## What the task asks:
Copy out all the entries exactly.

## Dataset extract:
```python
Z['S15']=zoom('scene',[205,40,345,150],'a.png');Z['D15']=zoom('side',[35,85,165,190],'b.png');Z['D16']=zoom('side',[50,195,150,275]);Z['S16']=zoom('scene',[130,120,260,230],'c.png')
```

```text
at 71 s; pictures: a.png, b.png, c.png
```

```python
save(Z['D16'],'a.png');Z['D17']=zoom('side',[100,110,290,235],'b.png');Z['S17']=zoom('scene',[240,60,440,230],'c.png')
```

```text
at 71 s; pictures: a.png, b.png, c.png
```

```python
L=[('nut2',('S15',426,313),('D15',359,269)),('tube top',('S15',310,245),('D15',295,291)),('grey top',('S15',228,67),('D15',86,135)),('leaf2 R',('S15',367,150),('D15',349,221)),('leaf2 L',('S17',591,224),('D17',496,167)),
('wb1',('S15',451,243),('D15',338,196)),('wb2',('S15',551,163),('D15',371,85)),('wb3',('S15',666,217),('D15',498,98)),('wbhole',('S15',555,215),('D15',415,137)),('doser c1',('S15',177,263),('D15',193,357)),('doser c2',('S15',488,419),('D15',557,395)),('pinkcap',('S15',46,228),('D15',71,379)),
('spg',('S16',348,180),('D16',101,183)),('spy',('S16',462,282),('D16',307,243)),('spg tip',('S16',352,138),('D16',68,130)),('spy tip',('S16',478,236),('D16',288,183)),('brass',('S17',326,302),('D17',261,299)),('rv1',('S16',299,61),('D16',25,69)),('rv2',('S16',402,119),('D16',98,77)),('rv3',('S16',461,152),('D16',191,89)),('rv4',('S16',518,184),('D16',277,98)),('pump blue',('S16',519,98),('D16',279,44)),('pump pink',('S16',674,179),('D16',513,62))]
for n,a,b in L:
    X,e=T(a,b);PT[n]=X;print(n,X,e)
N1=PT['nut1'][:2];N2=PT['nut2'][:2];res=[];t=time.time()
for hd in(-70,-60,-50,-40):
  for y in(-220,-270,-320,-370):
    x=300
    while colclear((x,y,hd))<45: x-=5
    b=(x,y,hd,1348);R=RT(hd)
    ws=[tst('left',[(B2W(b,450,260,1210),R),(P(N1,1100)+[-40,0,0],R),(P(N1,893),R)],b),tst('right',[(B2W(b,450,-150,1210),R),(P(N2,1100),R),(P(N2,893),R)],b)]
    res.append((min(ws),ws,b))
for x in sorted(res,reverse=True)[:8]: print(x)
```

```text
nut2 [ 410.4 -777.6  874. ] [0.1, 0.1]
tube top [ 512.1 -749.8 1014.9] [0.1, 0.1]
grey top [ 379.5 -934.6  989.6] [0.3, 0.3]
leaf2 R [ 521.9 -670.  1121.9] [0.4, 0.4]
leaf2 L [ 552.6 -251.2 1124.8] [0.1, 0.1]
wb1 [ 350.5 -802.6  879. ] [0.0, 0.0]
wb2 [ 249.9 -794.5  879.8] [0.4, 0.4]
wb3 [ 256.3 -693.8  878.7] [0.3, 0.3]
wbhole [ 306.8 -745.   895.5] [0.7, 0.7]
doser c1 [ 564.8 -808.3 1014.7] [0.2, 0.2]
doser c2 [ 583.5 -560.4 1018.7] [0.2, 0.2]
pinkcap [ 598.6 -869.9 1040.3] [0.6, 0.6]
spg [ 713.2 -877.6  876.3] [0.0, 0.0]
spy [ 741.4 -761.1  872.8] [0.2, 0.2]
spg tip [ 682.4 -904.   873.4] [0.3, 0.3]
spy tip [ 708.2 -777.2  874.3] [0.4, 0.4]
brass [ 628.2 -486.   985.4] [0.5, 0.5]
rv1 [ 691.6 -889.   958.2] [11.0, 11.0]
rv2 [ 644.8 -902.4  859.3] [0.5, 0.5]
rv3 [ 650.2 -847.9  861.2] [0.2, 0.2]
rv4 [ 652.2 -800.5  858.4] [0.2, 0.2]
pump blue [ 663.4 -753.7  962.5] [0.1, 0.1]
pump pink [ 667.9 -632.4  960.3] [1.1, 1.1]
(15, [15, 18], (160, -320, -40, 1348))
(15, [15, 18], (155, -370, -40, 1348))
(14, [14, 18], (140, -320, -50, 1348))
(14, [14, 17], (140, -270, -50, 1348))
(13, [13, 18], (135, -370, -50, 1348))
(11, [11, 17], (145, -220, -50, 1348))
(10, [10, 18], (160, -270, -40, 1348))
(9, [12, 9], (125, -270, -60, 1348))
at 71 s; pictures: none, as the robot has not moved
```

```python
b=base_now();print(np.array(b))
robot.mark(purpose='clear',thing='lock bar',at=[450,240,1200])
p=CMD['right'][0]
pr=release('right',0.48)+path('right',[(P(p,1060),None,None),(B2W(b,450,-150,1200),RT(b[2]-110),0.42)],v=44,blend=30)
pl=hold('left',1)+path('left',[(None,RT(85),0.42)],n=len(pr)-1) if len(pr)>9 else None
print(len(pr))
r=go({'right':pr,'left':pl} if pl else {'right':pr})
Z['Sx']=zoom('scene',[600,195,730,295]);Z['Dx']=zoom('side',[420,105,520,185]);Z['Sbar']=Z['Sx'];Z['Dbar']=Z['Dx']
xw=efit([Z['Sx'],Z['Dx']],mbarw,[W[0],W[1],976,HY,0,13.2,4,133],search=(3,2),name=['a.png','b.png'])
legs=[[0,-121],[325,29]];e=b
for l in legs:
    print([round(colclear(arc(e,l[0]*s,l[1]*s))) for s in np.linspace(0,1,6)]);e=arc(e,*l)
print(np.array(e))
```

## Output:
```python
Z['S15']=zoom('scene',[205,40,345,150],'a.png');Z['D15']=zoom('side',[35,85,165,190],'b.png');Z['D16']=zoom('side',[50,195,150,275]);Z['S16']=zoom('scene',[130,120,260,230],'c.png')
```

```text
at 71 s; pictures: a.png, b.png, c.png
```

```python
save(Z['D16'],'a.png');Z['D17']=zoom('side',[100,110,290,235],'b.png');Z['S17']=zoom('scene',[240,60,440,230],'c.png')
```

```text
at 71 s; pictures: a.png, b.png, c.png
```

```python
L=[('nut2',('S15',426,313),('D15',359,269)),('tube top',('S15',310,245),('D15',295,291)),('grey top',('S15',228,67),('D15',86,135)),('leaf2 R',('S15',367,150),('D15',349,221)),('leaf2 L',('S17',591,224),('D17',496,167)),
('wb1',('S15',451,243),('D15',338,196)),('wb2',('S15',551,163),('D15',371,85)),('wb3',('S15',666,217),('D15',498,98)),('wbhole',('S15',555,215),('D15',415,137)),('doser c1',('S15',177,263),('D15',193,357)),('doser c2',('S15',488,419),('D15',557,395)),('pinkcap',('S15',46,228),('D15',71,379)),
('spg',('S16',348,180),('D16',101,183)),('spy',('S16',462,282),('D16',307,243)),('spg tip',('S16',352,138),('D16',68,130)),('spy tip',('S16',478,236),('D16',288,183)),('brass',('S17',326,302),('D17',261,299)),('rv1',('S16',299,61),('D16',25,69)),('rv2',('S16',402,119),('D16',98,77)),('rv3',('S16',461,152),('D16',191,89)),('rv4',('S16',518,184),('D16',277,98)),('pump blue',('S16',519,98),('D16',279,44)),('pump pink',('S16',674,179),('D16',513,62))]
for n,a,b in L:
    X,e=T(a,b);PT[n]=X;print(n,X,e)
N1=PT['nut1'][:2];N2=PT['nut2'][:2];res=[];t=time.time()
for hd in(-70,-60,-50,-40):
  for y in(-220,-270,-320,-370):
    x=300
    while colclear((x,y,hd))<45: x-=5
    b=(x,y,hd,1348);R=RT(hd)
    ws=[tst('left',[(B2W(b,450,260,1210),R),(P(N1,1100)+[-40,0,0],R),(P(N1,893),R)],b),tst('right',[(B2W(b,450,-150,1210),R),(P(N2,1100),R),(P(N2,893),R)],b)]
    res.append((min(ws),ws,b))
for x in sorted(res,reverse=True)[:8]: print(x)
```

```text
nut2 [ 410.4 -777.6  874. ] [0.1, 0.1]
tube top [ 512.1 -749.8 1014.9] [0.1, 0.1]
grey top [ 379.5 -934.6  989.6] [0.3, 0.3]
leaf2 R [ 521.9 -670.  1121.9] [0.4, 0.4]
leaf2 L [ 552.6 -251.2 1124.8] [0.1, 0.1]
wb1 [ 350.5 -802.6  879. ] [0.0, 0.0]
wb2 [ 249.9 -794.5  879.8] [0.4, 0.4]
wb3 [ 256.3 -693.8  878.7] [0.3, 0.3]
wbhole [ 306.8 -745.   895.5] [0.7, 0.7]
doser c1 [ 564.8 -808.3 1014.7] [0.2, 0.2]
doser c2 [ 583.5 -560.4 1018.7] [0.2, 0.2]
pinkcap [ 598.6 -869.9 1040.3] [0.6, 0.6]
spg [ 713.2 -877.6  876.3] [0.0, 0.0]
spy [ 741.4 -761.1  872.8] [0.2, 0.2]
spg tip [ 682.4 -904.   873.4] [0.3, 0.3]
spy tip [ 708.2 -777.2  874.3] [0.4, 0.4]
brass [ 628.2 -486.   985.4] [0.5, 0.5]
rv1 [ 691.6 -889.   958.2] [11.0, 11.0]
rv2 [ 644.8 -902.4  859.3] [0.5, 0.5]
rv3 [ 650.2 -847.9  861.2] [0.2, 0.2]
rv4 [ 652.2 -800.5  858.4] [0.2, 0.2]
pump blue [ 663.4 -753.7  962.5] [0.1, 0.1]
pump pink [ 667.9 -632.4  960.3] [1.1, 1.1]
(15, [15, 18], (160, -320, -40, 1348))
(15, [15, 18], (155, -370, -40, 1348))
(14, [14, 18], (140, -320, -50, 1348))
(14, [14, 17], (140, -270, -50, 1348))
(13, [13, 18], (135, -370, -50, 1348))
(11, [11, 17], (145, -220, -50, 1348))
(10, [10, 18], (160, -270, -40, 1348))
(9, [12, 9], (125, -270, -60, 1348))
at 71 s; pictures: none, as the robot has not moved
```

```python
b=base_now();print(np.array(b))
robot.mark(purpose='clear',thing='lock bar',at=[450,240,1200])
p=CMD['right'][0]
pr=release('right',0.48)+path('right',[(P(p,1060),None,None),(B2W(b,450,-150,1200),RT(b[2]-110),0.42)],v=44,blend=30)
pl=hold('left',1)+path('left',[(None,RT(85),0.42)],n=len(pr)-1) if len(pr)>9 else None
print(len(pr))
r=go({'right':pr,'left':pl} if pl else {'right':pr})
Z['Sx']=zoom('scene',[600,195,730,295]);Z['Dx']=zoom('side',[420,105,520,185]);Z['Sbar']=Z['Sx'];Z['Dbar']=Z['Dx']
xw=efit([Z['Sx'],Z['Dx']],mbarw,[W[0],W[1],976,HY,0,13.2,4,133],search=(3,2),name=['a.png','b.png'])
legs=[[0,-121],[325,29]];e=b
for l in legs:
    print([round(colclear(arc(e,l[0]*s,l[1]*s))) for s in np.linspace(0,1,6)]);e=arc(e,*l)
print(np.array(e))
```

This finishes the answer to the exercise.